00:00Let's talk about that. That changed the price target and your overall reaction to the numbers.
00:03What drove it essentially? Yeah, I think we're at the very interesting times when if you compare
00:08this year versus last year, the sentiment has been shifting that last year investors were very
00:13much chasing the momentum of AI, trying to gauge the new stories driven by this AI boom. But of
00:19course, this year is almost that reality check when the earnings are kicking in, people start
00:23to realize, OK, we need to really evaluate the investment returns and ROICs on all of those
00:29cash deployed. So I would say yesterday was almost kind of a demonstration of seeing that
00:34this conflicting market sentiment that people were trying to balance out this pretty sluggish
00:39core earnings as well as for their still pretty strong cloud momentum. For our side, we did
00:45the target price because of to reflect the more aggressive investments on the e-commerce
00:51and those foundation model front. But we still do believe Baba is probably the best one to
00:56be positioned into this AI front, especially with their pretty unique full stack capabilities
01:01on the AI infrastructure. Eventually, if you look at the AI investment wave, right, what's
01:06being more tangible is really the CapEx that the hardware side that's really seeing really,
01:12really strong pricing power that you are seeing all of those rising tokens, the usage all bringing
01:18into much higher need for compute. So we do think Baba is really unique on that front.
01:24I mean, it's a high bar then, really, for their AI endeavors, given the weakness that we're seeing
01:30when it comes to the e-commerce space. They're talking about quintupling. I mean, I haven't seen
01:35that in an earnings report in a while. Quintupling cloud and AI revenue to $100 billion annually
01:41in five years. That's about, what, 30-some percent growth a year?
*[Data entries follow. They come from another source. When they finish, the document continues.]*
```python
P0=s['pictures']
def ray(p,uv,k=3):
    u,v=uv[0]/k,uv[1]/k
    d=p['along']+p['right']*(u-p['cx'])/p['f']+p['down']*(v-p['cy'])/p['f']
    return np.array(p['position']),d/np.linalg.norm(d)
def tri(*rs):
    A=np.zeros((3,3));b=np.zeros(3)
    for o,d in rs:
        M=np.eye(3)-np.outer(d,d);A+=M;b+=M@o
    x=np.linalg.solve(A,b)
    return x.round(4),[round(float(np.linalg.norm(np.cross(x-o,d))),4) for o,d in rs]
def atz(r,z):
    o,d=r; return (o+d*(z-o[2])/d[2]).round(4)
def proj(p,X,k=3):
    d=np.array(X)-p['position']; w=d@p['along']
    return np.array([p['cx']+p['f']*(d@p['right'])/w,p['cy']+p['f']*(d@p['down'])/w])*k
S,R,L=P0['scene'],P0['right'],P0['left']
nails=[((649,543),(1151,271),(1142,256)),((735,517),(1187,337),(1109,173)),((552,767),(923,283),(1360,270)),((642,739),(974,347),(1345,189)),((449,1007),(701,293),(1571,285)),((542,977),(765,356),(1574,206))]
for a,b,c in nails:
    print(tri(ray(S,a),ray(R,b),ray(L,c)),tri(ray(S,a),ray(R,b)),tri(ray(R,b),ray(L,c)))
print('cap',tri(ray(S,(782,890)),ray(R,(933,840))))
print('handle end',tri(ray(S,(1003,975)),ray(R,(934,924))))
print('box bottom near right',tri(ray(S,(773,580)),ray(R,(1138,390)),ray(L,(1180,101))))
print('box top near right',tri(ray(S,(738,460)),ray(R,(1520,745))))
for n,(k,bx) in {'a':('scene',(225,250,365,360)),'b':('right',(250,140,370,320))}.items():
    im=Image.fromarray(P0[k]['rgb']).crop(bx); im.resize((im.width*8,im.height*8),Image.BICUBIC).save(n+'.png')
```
Do you think that's actually
01:47feasible? Is it reasonable? How will they get there?
01:49Yeah, so they're basically implying roughly 40% in category in the next four or five years,
01:54right, on the AI cloud revenue and mostly for external revenue. I would say at the current
02:00juncture, it seems to be a very ambitious target. But just judging on the current token consumption,
02:06especially with the fact that now more and more developers, even casual users, are using these
02:11agentic tools and products to try out and really experiment into their live and work experiences,
02:17businesses, it does seem like the token surge will just continue. So we're actually seeing
02:21that accelerated usage of AI could be further boosting the cloud usage. So I'd say for the
02:26near term, it does seem like the cloud revenue will be climbing on this upward revenue momentum.